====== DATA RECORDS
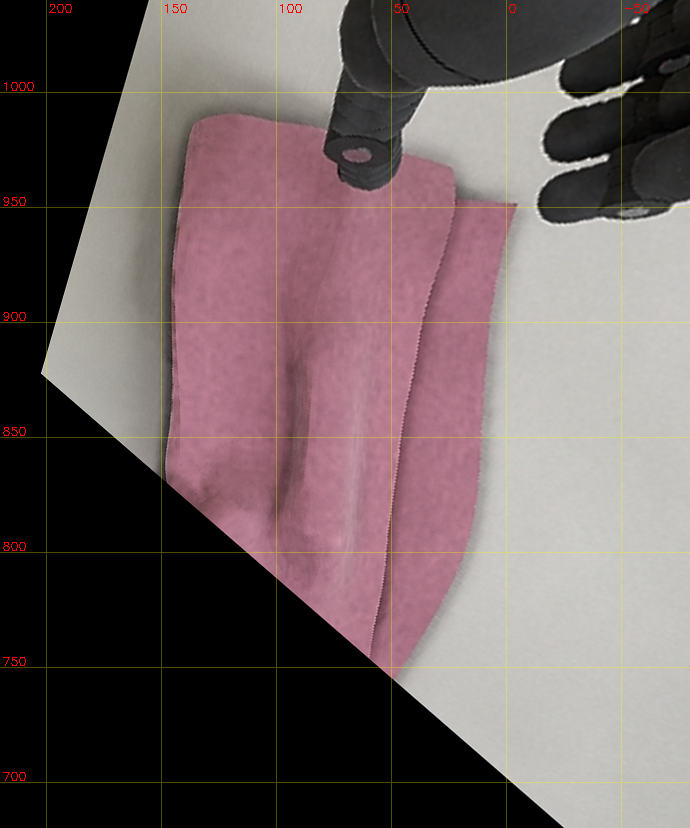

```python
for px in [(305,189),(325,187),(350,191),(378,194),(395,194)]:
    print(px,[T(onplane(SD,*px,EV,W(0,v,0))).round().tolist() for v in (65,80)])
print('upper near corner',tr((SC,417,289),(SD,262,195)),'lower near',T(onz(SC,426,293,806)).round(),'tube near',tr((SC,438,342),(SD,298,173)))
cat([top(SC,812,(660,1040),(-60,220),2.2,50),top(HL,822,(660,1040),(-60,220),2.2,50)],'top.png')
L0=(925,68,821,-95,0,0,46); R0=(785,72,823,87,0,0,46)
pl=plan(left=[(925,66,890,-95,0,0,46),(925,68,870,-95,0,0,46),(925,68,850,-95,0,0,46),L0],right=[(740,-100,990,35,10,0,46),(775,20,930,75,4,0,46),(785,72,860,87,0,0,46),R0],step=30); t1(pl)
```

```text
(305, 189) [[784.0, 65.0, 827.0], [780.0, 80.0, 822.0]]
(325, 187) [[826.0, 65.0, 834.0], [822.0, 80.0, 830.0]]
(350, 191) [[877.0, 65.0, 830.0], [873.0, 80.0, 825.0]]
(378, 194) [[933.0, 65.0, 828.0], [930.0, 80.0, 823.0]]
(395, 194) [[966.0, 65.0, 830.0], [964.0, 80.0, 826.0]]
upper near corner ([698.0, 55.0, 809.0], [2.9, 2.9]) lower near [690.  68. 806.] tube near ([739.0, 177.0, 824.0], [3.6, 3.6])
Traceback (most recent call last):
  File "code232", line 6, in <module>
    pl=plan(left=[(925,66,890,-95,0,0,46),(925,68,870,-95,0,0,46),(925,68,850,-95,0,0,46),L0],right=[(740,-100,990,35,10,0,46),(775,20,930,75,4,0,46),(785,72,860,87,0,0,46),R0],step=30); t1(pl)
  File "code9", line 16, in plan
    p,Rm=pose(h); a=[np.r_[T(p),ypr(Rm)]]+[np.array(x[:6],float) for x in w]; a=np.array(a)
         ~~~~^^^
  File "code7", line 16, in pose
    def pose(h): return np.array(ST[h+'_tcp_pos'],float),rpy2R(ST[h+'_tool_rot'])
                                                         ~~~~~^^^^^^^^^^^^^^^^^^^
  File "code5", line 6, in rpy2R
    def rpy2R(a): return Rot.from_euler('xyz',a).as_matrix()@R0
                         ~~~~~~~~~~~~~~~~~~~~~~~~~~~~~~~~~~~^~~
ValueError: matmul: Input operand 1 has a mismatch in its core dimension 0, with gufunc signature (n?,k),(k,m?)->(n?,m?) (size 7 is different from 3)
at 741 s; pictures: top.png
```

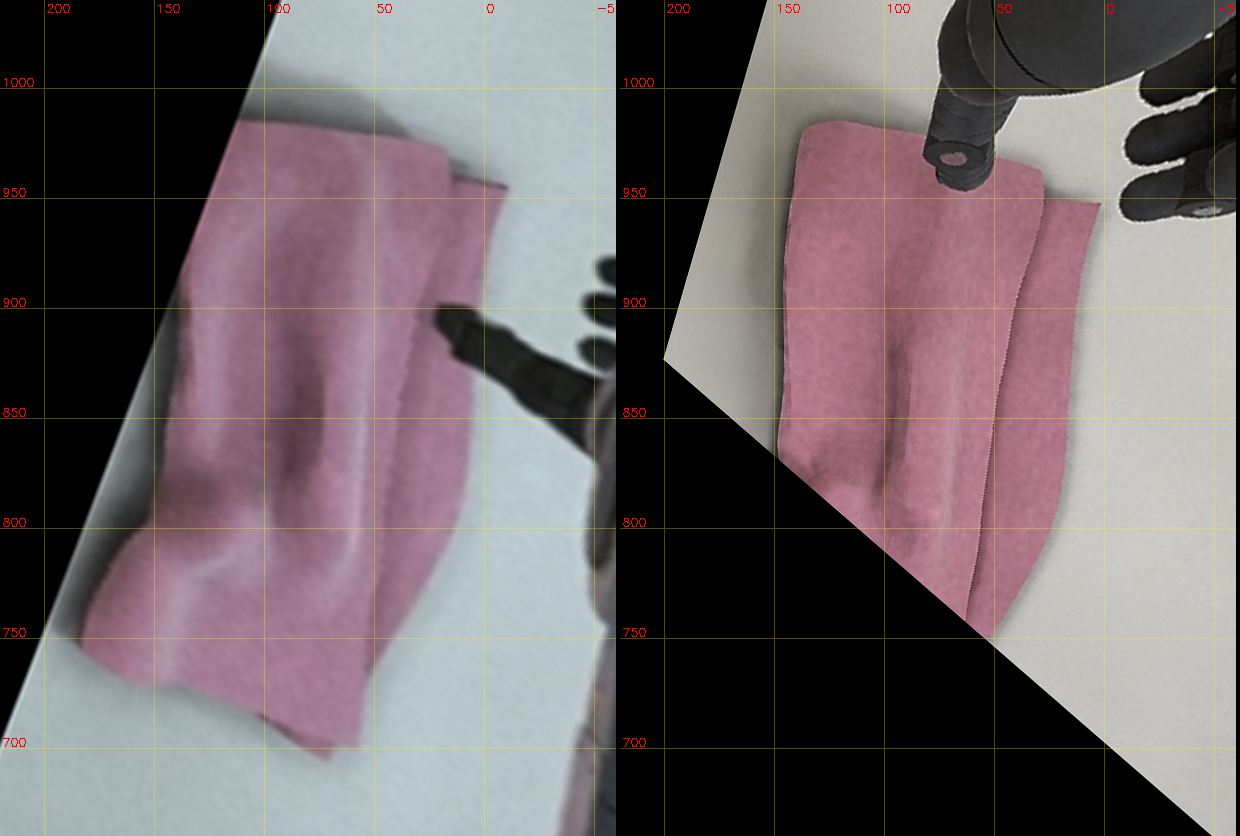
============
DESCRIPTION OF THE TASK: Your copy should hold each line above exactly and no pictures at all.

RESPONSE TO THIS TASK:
```python
for px in [(305,189),(325,187),(350,191),(378,194),(395,194)]:
    print(px,[T(onplane(SD,*px,EV,W(0,v,0))).round().tolist() for v in (65,80)])
print('upper near corner',tr((SC,417,289),(SD,262,195)),'lower near',T(onz(SC,426,293,806)).round(),'tube near',tr((SC,438,342),(SD,298,173)))
cat([top(SC,812,(660,1040),(-60,220),2.2,50),top(HL,822,(660,1040),(-60,220),2.2,50)],'top.png')
L0=(925,68,821,-95,0,0,46); R0=(785,72,823,87,0,0,46)
pl=plan(left=[(925,66,890,-95,0,0,46),(925,68,870,-95,0,0,46),(925,68,850,-95,0,0,46),L0],right=[(740,-100,990,35,10,0,46),(775,20,930,75,4,0,46),(785,72,860,87,0,0,46),R0],step=30); t1(pl)
```

```text
(305, 189) [[784.0, 65.0, 827.0], [780.0, 80.0, 822.0]]
(325, 187) [[826.0, 65.0, 834.0], [822.0, 80.0, 830.0]]
(350, 191) [[877.0, 65.0, 830.0], [873.0, 80.0, 825.0]]
(378, 194) [[933.0, 65.0, 828.0], [930.0, 80.0, 823.0]]
(395, 194) [[966.0, 65.0, 830.0], [964.0, 80.0, 826.0]]
upper near corner ([698.0, 55.0, 809.0], [2.9, 2.9]) lower near [690.  68. 806.] tube near ([739.0, 177.0, 824.0], [3.6, 3.6])
Traceback (most recent call last):
  File "code232", line 6, in <module>
    pl=plan(left=[(925,66,890,-95,0,0,46),(925,68,870,-95,0,0,46),(925,68,850,-95,0,0,46),L0],right=[(740,-100,990,35,10,0,46),(775,20,930,75,4,0,46),(785,72,860,87,0,0,46),R0],step=30); t1(pl)
  File "code9", line 16, in plan
    p,Rm=pose(h); a=[np.r_[T(p),ypr(Rm)]]+[np.array(x[:6],float) for x in w]; a=np.array(a)
         ~~~~^^^
  File "code7", line 16, in pose
    def pose(h): return np.array(ST[h+'_tcp_pos'],float),rpy2R(ST[h+'_tool_rot'])
                                                         ~~~~~^^^^^^^^^^^^^^^^^^^
  File "code5", line 6, in rpy2R
    def rpy2R(a): return Rot.from_euler('xyz',a).as_matrix()@R0
                         ~~~~~~~~~~~~~~~~~~~~~~~~~~~~~~~~~~~^~~
ValueError: matmul: Input operand 1 has a mismatch in its core dimension 0, with gufunc signature (n?,k),(k,m?)->(n?,m?) (size 7 is different from 3)
at 741 s; pictures: top.png
```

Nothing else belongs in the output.